Another very important component of Advance Care Planning is the appointment (where possible) of an agent to make medical decisions on one’s behalf. The Medical Treatment Act already provides for a competent person to appoint an agent to consent to or refuse medical treatments, including potentially lifesaving or life prolonging treatments, on their behalf, in the event that they are unable to make these decisions for themselves at some time in the future. However, an agent appointed as Enduring Power of Attorney (medical treatment) may only refuse medical treatment on behalf of a patient if the treatment would cause unreasonable distress to the patient, OR there are reasonable grounds for believing that the patient, if competent, and after giving serious consideration to his or her wellbeing, would consider that the medical treatment is unwarranted.

In allowing for greater patient autonomy, ACPs are an important symbol of medicine’s (relatively recent) commitment to patient empowerment and the valuing of patients as partners in decision-making.[3] They also encourage people to face and plan for what most of us would rather ignore - our own death and dying. ‘People often resist thinking about death. However… systematic advance care planning acts as a concrete aid for prodding people to overcome their aversions and face the hard decisions about dying’.[4]

Currently in Victoria, ACPs have a limited legal status. They should be taken into account, [5] however they may not always be complied with (unlike an RTC). Specific legislation in South Australia, New South Wales, Queensland and the Northern Territory makes Advance Care Directives (ACDs), for future hypothetical illness, legally binding in those jurisdictions.
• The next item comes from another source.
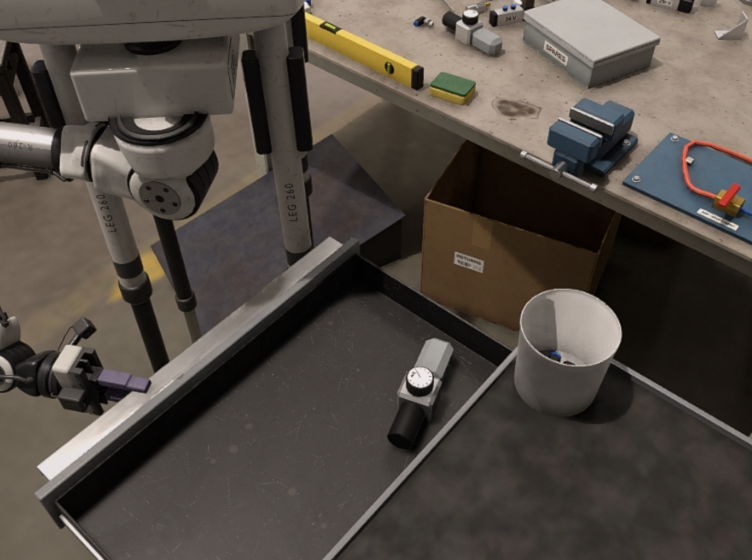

There is an argument for clarifying their legal status in Victoria, and providing patients with a greater say in their future medical management.

However, those framing new legislation in relation to Advance Care Planning would do well to learn from the experience of other jurisdictions and take account of the many criticisms that have emerged. For many years, most U.S. States have had laws which enforce adherence to ACDs, yet some bioethicists believed as long ago as 2004 that they have failed entirely,[6] and they have been described as ‘fundamentally flawed’ because they cannot take into account the unpredictability of life and death.[7]

Three major problems with rigidly enforceable Advance Directives are that: (i) they may not be informed; (ii) their interpretation may be difficult; and (iii) they may conflict with the patients best interests.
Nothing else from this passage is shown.